Tell him what you've said here. That you would lose respect for him if he gives up work.

That will ultimately mean the marriage will fail.

hellsbells99 · 05/06/2023 19:59

Early 50’s is far too young to retire. And your new salary may sound great on paper but you will also be paying a lot of tax etc. You could suggest you would be agreeable to him working 4 days a week?
I am trying to persuade DH to cut his hours in half but he is over 60 now and does a physical job. He also pulls his weight around the house.

SleeplessinScarbourough · 05/06/2023 19:59

Why can’t a DH be a SAHD? My uncle was for a long time. Teenagers still need parents around. It sounds like you won’t be short of money. I don’t get why DH are discouraged from giving up work in exchange for happiness and the mere suggestion labels them a CF cocklodger

Lkgcsr · 05/06/2023 20:00

You stopped working to look after your DC; he’s stopping to do sod all. I’d say that you aren’t willing to fund his lifestyle, you were contributing through caring for children whereas he is not.

hellsbells99 · 05/06/2023 20:00

I also wouldn’t be agreeing to him finishing work etc whilst you still have a mortgage to pay.

WateryDoom · 05/06/2023 20:01

I'd ask him whether he is able to access his pension to live on - or whether he vaguely just thought I was going to support him.

ChampagneCommunist · 05/06/2023 20:01

Don't. I'm in this situation & am resentful.

He's retired and pays for 3/4 of food. I pay for everything else, including an absolutely massive mortgage on a house I don't want to live in but he won't agree to move.

I work 11 hours a day. Often one day a weekend too, do all the laundry and pay for a cleaner because he refuses to do it. He does do some gardening.

Don't be me.

GCalltheway · 05/06/2023 20:02

Are you kidding??
Its a hard no from me.
You will work until you drop dead to fund his lifestyle. Not a chance would I entertain this idea. He carries on working and you retire together and plan adventures.

GCalltheway · 05/06/2023 20:03

Stopping to look after a newborn and 2 young kids is not remotely the same as the kids being fully grown and him off spending your money on a mid life crisis.

fruitbrewhaha · 05/06/2023 20:06

No because
I have always done 90% of everything
and I would tell him why.

LoobyDop · 05/06/2023 20:06

What exactly does he think he’s bringing to the party?
I would have thought in your position you’d want to use some of your new higher salary to top up your pension to compensate for the time when you were working part time.

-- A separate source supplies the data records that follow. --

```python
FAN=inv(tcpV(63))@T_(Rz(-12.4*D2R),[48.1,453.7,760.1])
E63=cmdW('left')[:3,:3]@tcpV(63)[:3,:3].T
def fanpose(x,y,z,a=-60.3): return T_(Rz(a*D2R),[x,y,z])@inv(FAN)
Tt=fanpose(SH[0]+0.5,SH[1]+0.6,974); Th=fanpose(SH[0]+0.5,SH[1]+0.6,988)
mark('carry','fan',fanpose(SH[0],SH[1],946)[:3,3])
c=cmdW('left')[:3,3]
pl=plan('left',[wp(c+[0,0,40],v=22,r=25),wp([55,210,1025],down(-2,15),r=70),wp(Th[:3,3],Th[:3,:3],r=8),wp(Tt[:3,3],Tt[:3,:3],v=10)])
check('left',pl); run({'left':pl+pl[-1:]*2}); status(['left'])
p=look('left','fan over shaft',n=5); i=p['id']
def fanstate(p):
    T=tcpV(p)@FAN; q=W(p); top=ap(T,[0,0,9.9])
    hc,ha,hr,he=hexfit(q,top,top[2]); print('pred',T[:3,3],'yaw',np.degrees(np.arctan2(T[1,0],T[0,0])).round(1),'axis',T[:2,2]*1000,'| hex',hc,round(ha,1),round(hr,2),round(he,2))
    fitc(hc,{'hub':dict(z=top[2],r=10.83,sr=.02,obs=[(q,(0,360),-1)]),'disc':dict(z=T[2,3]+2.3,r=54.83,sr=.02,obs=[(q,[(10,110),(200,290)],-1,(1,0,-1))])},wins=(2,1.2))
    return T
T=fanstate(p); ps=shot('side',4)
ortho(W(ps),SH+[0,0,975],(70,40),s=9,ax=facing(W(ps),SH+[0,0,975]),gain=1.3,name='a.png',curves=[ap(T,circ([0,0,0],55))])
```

Because he’s not going to be covering that for you, is he? Financially, you need to class yourself as a single person.

Plutonium7000 · 05/06/2023 20:07

TheYearOfSmallThings · 05/06/2023 19:23

It is really important that he doesn't do this. You could get ill or have to take time off work for any number of reasons, and he needs to be functioning in the workplace, not unemployable after slacking off for years. I would say the same if the genders were reversed, at the age your children are. It's not fair for one parent to carry all the financial responsibility.

This. Absolutely.

User1438423 · 05/06/2023 20:09

Why don't you sit down and look at pension goals with a view to you both retiring early? I actually don't agree with the mentality of full time working for some sense of duty. In an ideal world, everyone would work part time. Life is for living, but of course it shouldn't all be down to you. Maybe make a saving goal so you can both retire early, travel in retirement, fund a holiday home etc make the point that with him working you will both have more money for retirement in a closer future.

Fisharejumping · 05/06/2023 20:14

I couldn't respect someone (male or female) who made such a request of me. I can't imagine asking someone to fund me. It's just the way I was brought up., This is nothing like being a SAHM. So, it would be a no from me.